No president is an autocrat. He is a resolution of the forces round him, forces that he sets up but cannot entirely control. Unlike Britain, America is a balanced democracy, its executive power checked by Congress, by the courts and by state autonomy. The last of these is not to be underrated, as California prepares to defy Trump's edicts, notably on migrants. There is a new civil war simmering, with the Confederates this time on the side of the angels.

Trump so far gives the impression of a revolutionary out of his depth, floundering and at war with his own executive arm. This is not surprising. Trump never expected the job and had no experience or qualification for it. He is a disaster at personnel, getting through three managers in his presidential campaign alone. Bannon and Priebus cannot both last.
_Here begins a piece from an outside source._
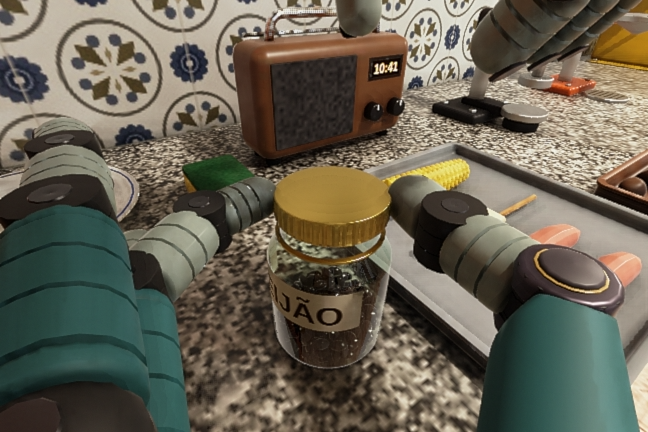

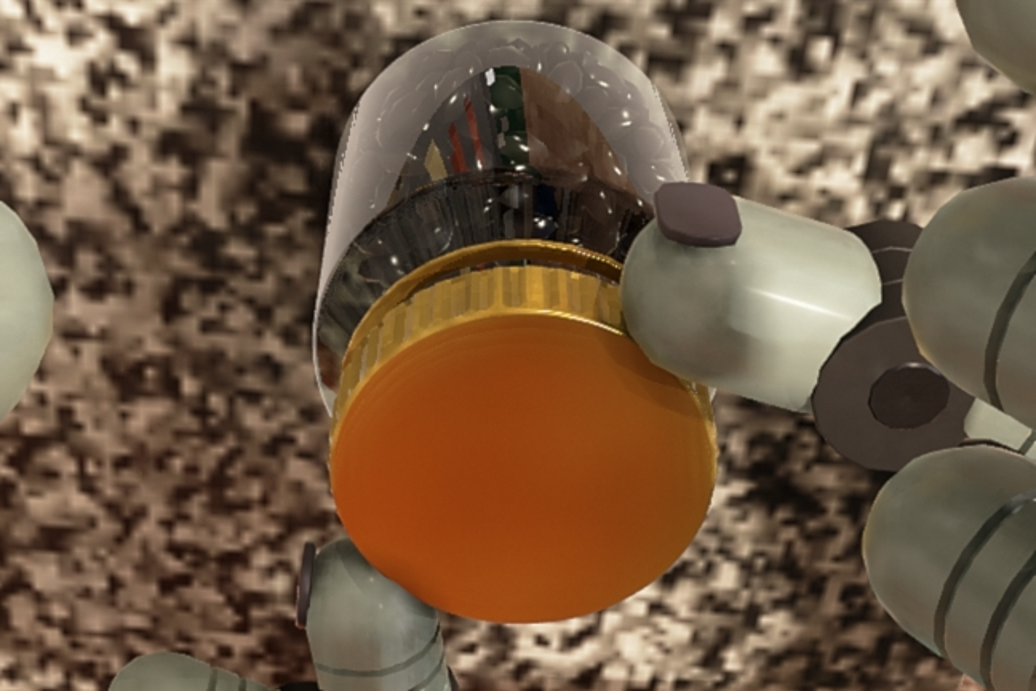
Trump is attempting, whether by intention or instinct, a new form of government. He blurts out orders, defends them through social media and then has to moderate them. In a sense it is exhilarating that a total outsider with an inclination for revolution can get to the White House without any solid constituency of support. When Vladimir Putin broke open the champagne on Trump's election victory, I wonder if indeed he had Lenin in mind.

The world is now waiting on America. Some bad things are already happening under Trump, though opposition within the system is clearly diluting them. We can assume that some good things will happen also, which we must hope the system does not also dilute. Trump is weird and alarming. But perhaps even he will adhere to the maxim that every revolution becomes conservative the day after.